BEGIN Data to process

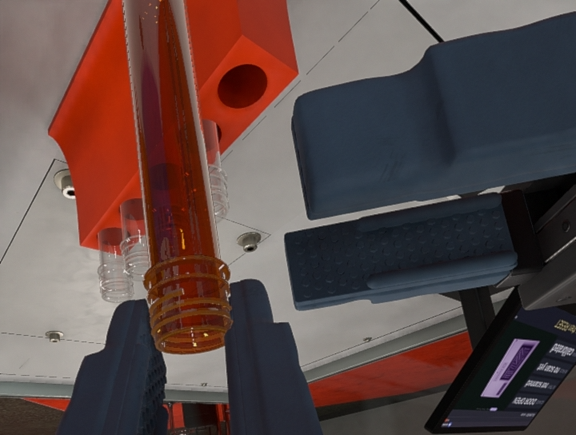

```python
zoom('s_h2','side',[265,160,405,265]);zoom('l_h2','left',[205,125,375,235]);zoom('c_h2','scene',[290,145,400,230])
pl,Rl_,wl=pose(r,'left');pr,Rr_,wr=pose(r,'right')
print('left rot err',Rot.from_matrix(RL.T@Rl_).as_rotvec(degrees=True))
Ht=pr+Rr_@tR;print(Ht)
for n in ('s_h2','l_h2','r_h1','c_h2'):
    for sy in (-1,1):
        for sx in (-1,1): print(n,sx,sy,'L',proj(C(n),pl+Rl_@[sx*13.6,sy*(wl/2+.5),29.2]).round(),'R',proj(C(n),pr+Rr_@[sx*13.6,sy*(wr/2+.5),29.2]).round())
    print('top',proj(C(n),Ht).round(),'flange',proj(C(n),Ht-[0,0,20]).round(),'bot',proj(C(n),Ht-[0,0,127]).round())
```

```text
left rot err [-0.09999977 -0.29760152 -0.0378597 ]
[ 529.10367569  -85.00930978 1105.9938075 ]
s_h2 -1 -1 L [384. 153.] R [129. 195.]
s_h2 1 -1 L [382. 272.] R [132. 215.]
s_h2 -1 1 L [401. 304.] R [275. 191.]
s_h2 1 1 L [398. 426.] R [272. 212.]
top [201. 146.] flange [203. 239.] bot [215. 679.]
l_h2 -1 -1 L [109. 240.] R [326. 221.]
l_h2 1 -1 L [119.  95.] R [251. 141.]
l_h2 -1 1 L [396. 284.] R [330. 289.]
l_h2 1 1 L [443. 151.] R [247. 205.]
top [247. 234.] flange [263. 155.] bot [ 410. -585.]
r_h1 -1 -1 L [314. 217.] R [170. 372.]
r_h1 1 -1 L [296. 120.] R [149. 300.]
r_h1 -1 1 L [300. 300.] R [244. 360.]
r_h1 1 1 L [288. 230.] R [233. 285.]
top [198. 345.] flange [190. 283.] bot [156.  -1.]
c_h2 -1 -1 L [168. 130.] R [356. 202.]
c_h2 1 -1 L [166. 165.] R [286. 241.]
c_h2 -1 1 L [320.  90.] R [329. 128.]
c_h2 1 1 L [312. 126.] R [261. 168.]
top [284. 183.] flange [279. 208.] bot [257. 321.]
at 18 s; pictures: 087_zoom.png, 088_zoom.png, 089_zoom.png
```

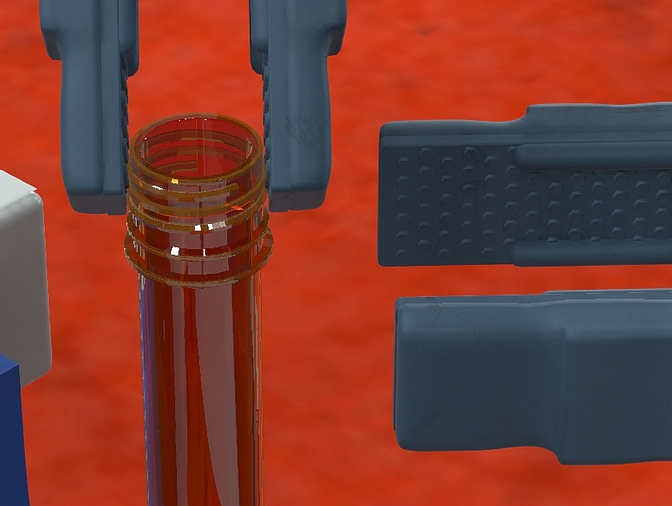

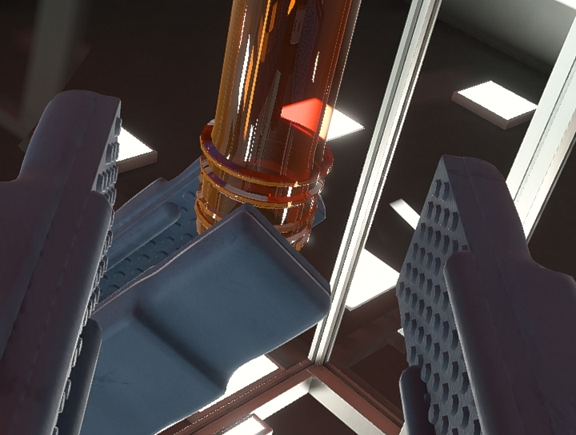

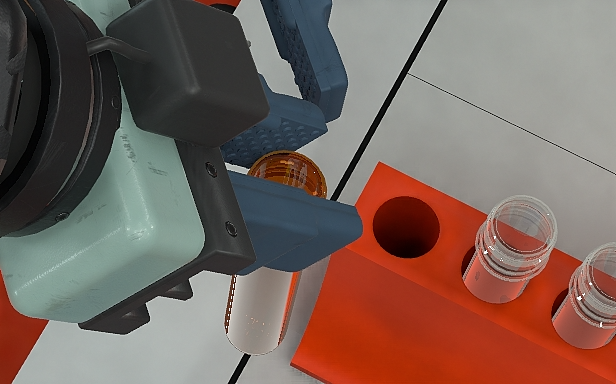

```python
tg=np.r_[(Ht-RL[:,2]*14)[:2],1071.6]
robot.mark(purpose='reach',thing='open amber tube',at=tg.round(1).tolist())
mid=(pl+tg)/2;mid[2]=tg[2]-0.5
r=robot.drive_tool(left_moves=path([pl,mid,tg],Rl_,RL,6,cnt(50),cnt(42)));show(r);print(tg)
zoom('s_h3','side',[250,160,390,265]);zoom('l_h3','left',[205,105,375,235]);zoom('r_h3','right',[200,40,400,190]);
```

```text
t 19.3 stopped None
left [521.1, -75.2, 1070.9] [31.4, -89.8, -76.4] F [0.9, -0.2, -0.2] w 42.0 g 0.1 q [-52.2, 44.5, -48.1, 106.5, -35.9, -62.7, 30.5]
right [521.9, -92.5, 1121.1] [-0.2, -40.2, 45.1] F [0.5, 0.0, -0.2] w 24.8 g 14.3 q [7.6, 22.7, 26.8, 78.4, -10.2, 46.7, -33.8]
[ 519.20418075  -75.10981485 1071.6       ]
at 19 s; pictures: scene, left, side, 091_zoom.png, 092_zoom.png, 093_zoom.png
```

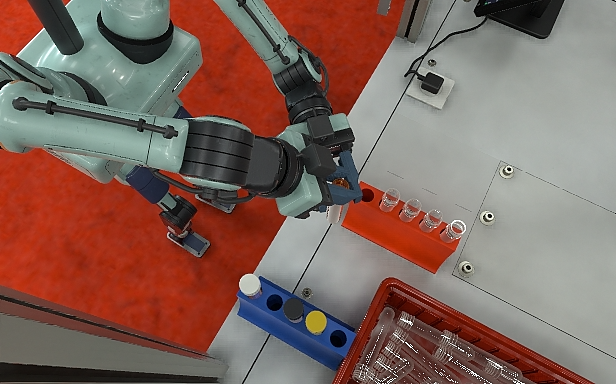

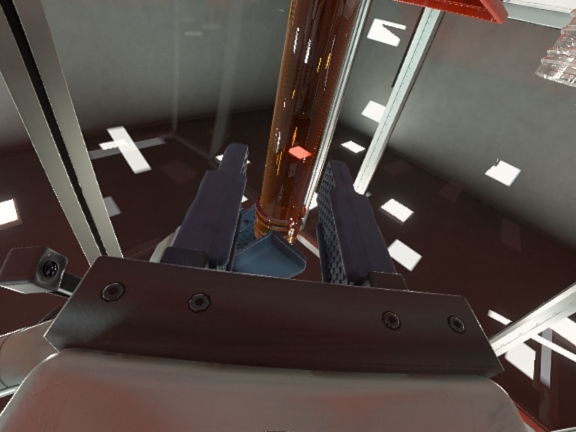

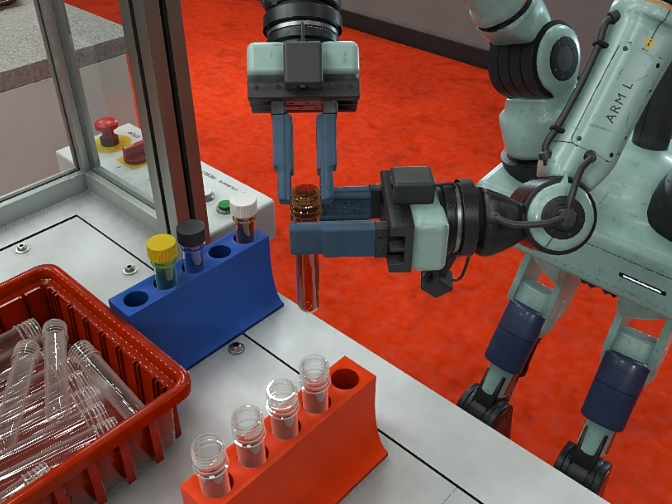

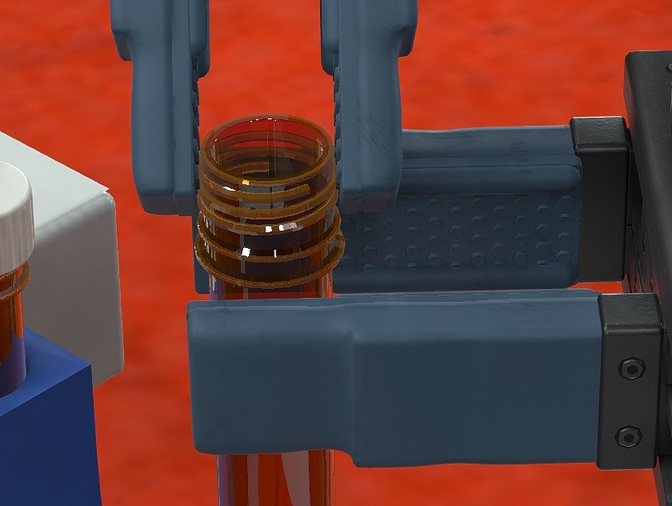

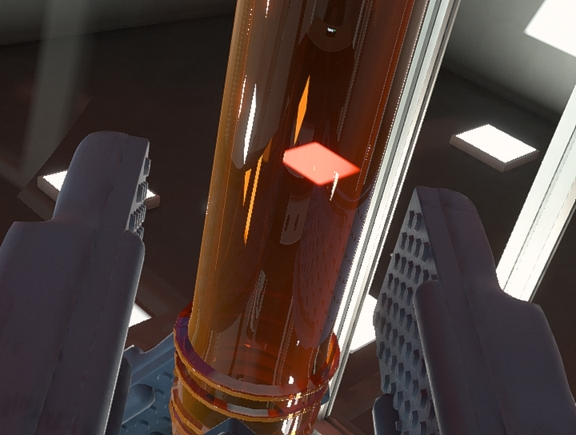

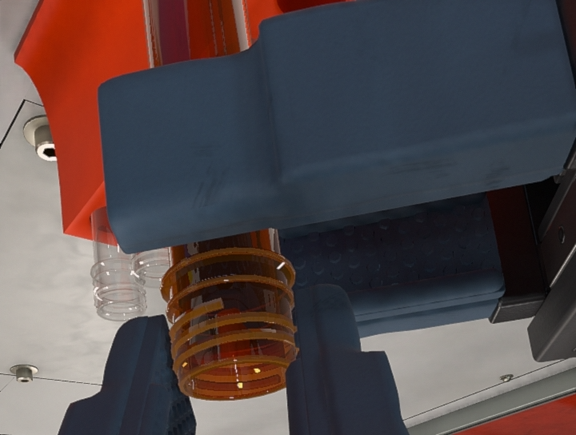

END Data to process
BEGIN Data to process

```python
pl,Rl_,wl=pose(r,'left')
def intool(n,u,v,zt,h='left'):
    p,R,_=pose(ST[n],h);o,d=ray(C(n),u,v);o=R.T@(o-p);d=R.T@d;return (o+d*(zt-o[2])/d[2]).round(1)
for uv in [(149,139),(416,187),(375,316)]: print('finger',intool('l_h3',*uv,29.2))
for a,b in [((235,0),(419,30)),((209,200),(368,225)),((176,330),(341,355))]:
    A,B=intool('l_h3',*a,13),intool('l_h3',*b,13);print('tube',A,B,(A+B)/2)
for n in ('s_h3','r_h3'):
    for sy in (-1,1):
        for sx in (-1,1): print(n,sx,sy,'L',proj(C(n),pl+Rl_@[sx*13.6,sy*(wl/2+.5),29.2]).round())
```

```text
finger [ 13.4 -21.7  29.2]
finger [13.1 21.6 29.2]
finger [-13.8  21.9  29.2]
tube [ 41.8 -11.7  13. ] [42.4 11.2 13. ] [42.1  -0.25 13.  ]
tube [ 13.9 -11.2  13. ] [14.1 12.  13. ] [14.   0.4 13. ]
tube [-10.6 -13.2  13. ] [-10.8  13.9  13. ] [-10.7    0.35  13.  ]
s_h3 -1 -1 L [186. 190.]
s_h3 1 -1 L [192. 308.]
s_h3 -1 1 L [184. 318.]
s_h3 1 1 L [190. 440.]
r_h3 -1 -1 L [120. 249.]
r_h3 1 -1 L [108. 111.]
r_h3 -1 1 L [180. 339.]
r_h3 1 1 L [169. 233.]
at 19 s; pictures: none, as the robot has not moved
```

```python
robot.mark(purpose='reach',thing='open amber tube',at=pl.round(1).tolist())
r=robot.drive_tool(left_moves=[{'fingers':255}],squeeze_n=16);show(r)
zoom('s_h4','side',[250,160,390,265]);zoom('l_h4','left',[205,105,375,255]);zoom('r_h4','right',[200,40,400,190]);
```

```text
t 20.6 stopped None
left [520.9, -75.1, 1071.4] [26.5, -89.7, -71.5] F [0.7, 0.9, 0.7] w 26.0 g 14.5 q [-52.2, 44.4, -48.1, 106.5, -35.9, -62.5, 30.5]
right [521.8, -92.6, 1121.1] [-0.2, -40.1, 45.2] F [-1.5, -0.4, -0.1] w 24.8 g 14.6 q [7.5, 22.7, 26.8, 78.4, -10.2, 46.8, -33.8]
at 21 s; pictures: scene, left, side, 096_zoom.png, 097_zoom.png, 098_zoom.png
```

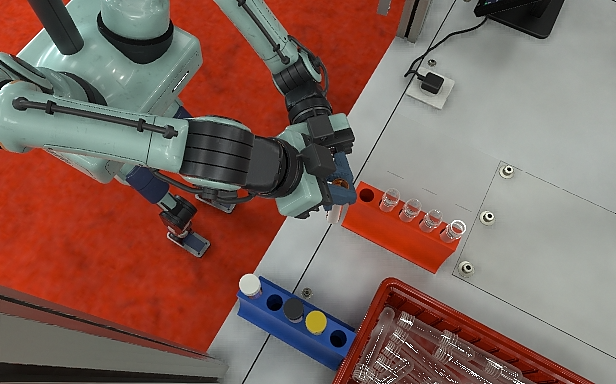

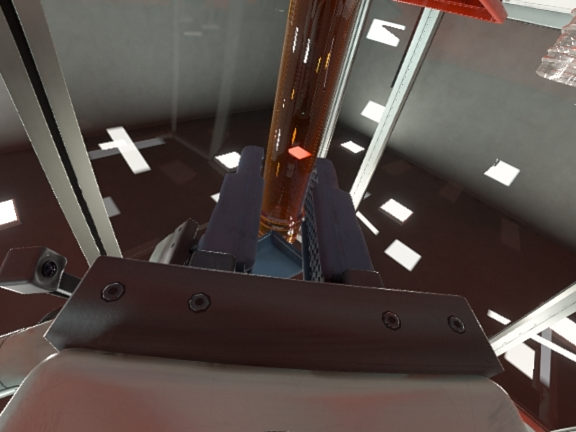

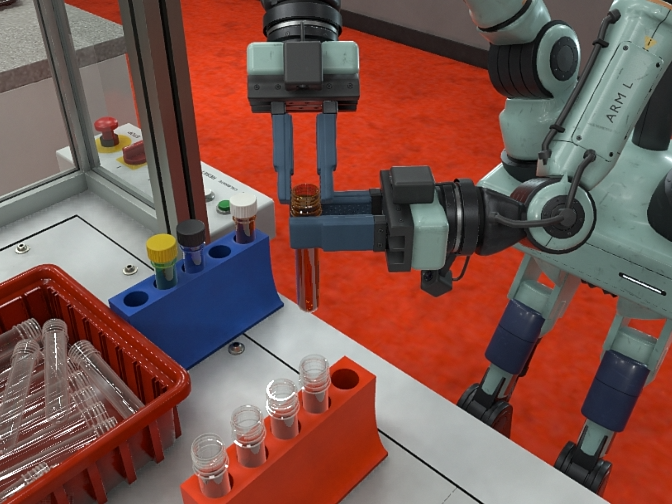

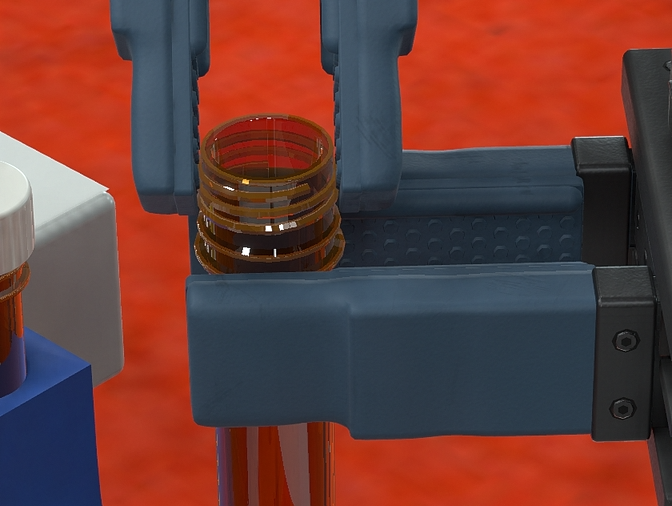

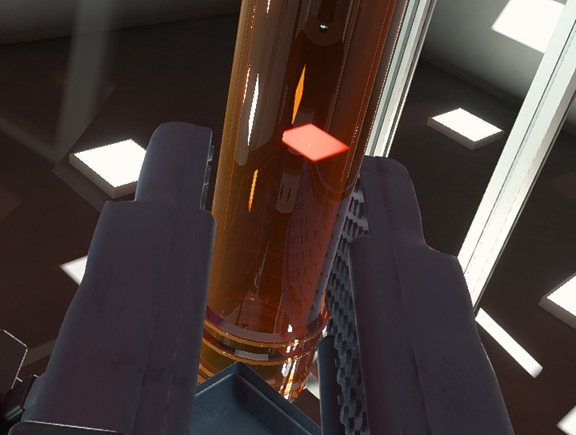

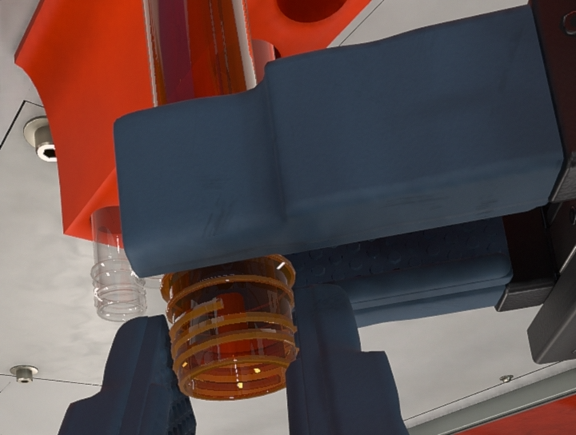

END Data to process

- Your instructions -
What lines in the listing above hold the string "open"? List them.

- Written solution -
robot.mark(purpose='reach',thing='open amber tube',at=tg.round(1).tolist())
robot.mark(purpose='reach',thing='open amber tube',at=pl.round(1).tolist())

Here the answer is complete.